There are a number of objections to gay marriage which crop up time and time again. Firstly, there is an idea that marriage is a "Christian institution" and so should respect Christian ideals. While I personally don't think that Christianity is necessarily anti-homosexual, I respect that some people do believe that homosexuality is a sin. If you believe that, avoid homosexual behaviour yourself and don't attempt to impose your views on others (other than by rational discourse), then I have no problem with that. I do have a problem with this argument.
Marriage is not a Christian institution. It is an important part of Christianity, and it did enter the Common Law from Christianity. But marriage is a universal concept. In predominantly Buddhist countries, it is a secular institution administered by the state. In Japan, it was a ceremony traditionally performed by a Shinto priest. Marriage is universal.
But let's say that we accept the argument that marriage was brought into our society by Christianity, and that even though it is now secularised it must follow the Christian model. What does that mean for me? I am not a Christian. Christian marriage applies to me as much as it does to homosexuals. Why then am I allowed to be married in New Zealand, but a homosexual is not?

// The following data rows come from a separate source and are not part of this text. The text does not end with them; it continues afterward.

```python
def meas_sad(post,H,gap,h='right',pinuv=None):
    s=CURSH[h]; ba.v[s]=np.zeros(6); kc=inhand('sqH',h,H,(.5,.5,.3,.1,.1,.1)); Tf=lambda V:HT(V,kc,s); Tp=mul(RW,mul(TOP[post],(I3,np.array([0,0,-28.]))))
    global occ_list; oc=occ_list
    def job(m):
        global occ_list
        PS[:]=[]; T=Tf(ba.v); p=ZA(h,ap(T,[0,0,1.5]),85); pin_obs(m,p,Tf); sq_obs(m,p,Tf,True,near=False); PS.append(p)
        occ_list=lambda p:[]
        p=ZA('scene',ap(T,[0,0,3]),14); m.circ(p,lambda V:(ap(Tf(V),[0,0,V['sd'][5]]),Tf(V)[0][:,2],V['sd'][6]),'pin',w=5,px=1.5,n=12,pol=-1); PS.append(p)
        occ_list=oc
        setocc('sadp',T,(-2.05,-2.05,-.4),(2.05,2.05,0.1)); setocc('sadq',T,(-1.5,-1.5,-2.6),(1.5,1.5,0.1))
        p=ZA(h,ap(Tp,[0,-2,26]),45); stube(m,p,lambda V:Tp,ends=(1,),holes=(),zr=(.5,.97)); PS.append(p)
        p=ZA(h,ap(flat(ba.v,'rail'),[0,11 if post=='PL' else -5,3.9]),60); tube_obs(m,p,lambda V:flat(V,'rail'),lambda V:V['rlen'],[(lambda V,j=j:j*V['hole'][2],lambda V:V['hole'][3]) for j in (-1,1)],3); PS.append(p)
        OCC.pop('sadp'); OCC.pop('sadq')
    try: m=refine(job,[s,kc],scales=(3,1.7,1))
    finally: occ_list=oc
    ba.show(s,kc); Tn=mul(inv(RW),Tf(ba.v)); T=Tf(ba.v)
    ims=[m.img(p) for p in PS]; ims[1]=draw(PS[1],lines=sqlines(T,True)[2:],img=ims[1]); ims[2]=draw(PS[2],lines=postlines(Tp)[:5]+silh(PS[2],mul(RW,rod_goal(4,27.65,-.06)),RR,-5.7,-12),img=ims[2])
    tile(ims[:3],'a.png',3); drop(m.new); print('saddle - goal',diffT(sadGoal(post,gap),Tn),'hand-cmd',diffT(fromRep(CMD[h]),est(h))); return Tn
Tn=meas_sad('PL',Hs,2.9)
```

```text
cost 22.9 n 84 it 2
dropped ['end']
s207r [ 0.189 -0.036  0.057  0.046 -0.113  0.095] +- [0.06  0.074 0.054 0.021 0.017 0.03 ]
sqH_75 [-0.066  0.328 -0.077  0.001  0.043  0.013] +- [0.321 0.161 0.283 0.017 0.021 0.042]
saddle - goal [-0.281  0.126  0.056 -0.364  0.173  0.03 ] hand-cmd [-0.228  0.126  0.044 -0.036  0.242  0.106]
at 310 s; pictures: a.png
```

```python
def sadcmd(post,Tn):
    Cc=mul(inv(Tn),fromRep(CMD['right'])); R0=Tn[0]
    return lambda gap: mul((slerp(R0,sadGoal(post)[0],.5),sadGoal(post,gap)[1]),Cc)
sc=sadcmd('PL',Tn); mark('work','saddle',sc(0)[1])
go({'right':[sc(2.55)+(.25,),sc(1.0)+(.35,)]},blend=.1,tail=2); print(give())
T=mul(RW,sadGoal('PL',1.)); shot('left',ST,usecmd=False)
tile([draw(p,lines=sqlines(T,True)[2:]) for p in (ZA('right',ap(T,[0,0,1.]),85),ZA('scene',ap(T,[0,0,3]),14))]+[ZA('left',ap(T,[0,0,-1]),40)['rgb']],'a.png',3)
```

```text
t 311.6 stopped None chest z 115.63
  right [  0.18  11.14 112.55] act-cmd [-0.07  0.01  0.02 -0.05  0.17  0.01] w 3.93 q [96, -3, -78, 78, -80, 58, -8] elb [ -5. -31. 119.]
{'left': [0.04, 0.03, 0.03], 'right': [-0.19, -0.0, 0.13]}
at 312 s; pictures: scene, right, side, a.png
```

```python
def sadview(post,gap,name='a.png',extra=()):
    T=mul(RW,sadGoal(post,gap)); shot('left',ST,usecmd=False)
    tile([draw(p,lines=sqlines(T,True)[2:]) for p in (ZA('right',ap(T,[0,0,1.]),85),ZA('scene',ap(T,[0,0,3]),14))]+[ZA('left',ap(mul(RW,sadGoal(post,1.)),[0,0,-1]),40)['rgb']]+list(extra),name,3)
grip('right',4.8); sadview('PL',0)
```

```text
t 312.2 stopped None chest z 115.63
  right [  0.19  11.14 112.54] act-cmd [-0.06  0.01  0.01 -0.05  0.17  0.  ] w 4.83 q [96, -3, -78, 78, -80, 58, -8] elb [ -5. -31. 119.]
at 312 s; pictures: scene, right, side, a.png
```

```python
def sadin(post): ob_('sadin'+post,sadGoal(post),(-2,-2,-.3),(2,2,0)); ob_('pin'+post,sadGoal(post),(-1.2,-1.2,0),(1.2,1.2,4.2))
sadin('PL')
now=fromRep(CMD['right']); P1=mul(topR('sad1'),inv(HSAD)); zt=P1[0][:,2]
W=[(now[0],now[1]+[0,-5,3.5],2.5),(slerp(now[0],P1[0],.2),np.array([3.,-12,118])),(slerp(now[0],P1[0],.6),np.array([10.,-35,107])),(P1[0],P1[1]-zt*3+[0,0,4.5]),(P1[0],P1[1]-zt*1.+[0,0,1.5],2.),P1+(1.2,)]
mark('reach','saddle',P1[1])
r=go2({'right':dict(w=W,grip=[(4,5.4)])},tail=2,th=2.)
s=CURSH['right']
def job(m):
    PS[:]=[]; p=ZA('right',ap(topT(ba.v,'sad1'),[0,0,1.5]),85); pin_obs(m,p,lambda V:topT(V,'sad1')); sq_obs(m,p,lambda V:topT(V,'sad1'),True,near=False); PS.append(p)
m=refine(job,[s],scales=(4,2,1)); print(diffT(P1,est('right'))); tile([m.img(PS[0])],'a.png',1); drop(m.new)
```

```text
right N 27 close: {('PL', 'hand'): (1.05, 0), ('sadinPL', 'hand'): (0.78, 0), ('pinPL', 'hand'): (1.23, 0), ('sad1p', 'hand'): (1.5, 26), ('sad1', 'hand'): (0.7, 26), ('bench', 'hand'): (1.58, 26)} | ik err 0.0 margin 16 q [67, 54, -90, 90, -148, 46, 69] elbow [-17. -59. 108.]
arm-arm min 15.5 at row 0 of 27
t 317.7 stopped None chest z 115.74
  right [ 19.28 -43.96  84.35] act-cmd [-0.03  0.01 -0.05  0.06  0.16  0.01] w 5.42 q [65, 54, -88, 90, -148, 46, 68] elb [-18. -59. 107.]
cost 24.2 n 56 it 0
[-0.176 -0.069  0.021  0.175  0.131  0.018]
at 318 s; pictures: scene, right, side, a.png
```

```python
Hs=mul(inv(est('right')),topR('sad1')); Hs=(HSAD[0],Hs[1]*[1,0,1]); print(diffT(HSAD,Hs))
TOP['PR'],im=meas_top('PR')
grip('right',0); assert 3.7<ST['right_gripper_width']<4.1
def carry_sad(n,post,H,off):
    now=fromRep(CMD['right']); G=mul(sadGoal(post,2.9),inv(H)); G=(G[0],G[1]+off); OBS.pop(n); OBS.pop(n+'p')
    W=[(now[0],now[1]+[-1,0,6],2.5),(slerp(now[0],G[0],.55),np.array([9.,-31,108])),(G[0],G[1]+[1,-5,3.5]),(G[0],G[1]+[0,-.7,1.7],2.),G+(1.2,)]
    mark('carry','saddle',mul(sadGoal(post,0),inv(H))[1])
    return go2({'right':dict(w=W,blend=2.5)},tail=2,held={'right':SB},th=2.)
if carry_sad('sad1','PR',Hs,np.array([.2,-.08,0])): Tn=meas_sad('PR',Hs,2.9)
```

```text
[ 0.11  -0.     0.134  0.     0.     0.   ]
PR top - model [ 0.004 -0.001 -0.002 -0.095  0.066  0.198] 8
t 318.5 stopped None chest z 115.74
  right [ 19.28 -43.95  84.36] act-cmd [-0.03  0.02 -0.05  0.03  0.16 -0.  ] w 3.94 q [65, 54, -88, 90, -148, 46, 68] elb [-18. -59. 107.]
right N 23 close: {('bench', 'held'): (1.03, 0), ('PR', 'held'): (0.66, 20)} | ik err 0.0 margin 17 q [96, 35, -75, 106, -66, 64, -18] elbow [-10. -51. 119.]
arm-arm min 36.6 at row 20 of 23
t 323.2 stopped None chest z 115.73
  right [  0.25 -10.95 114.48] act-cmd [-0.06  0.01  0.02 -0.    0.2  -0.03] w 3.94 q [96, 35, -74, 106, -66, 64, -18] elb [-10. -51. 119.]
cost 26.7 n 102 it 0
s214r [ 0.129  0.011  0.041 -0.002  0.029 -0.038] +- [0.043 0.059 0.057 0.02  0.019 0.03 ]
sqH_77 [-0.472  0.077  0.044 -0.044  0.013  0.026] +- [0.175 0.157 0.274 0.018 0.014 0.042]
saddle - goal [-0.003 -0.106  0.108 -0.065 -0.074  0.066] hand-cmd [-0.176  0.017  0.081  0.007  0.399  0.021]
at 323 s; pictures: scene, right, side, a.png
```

The Civil Union is an "alternative" to marriage, a secular invention, that politicians have used to "satisfy" the demands of equality. How is this anything different from the separate but equal rhetoric that shaped and shackled civil rights in the US? The Civil Union does allow for homosexual relationships to be recognised in law, but the amended definition of extended relationships in NZ does that as well. Segregation is discrimination, and it is terrible that this needs to be said as much in 2012 as in 1960.
If marriage is a Christian institution, then let it be Christian. Remove marriage as a secular institution, recognise the civil union in law as one relationship for everyone, regardless of gender. Leave marriage as a word for a ceremony, performed in a church or synagogue or shrine, and have the law equal.
This is the civil rights movement of our generation. When history looks back on us, let us be the ones who stood up and fought for equality, and not those who let injustice pass us by.
First they came for the communists,-Martin Niemöller
and I didn't speak out because I wasn't a communist.
Then they came for the trade unionists,
and I didn't speak out because I wasn't a trade unionist.
Then they came for the Jews,
and I didn't speak out because I wasn't a Jew.
Then they came for me
and there was no one left to speak out for me.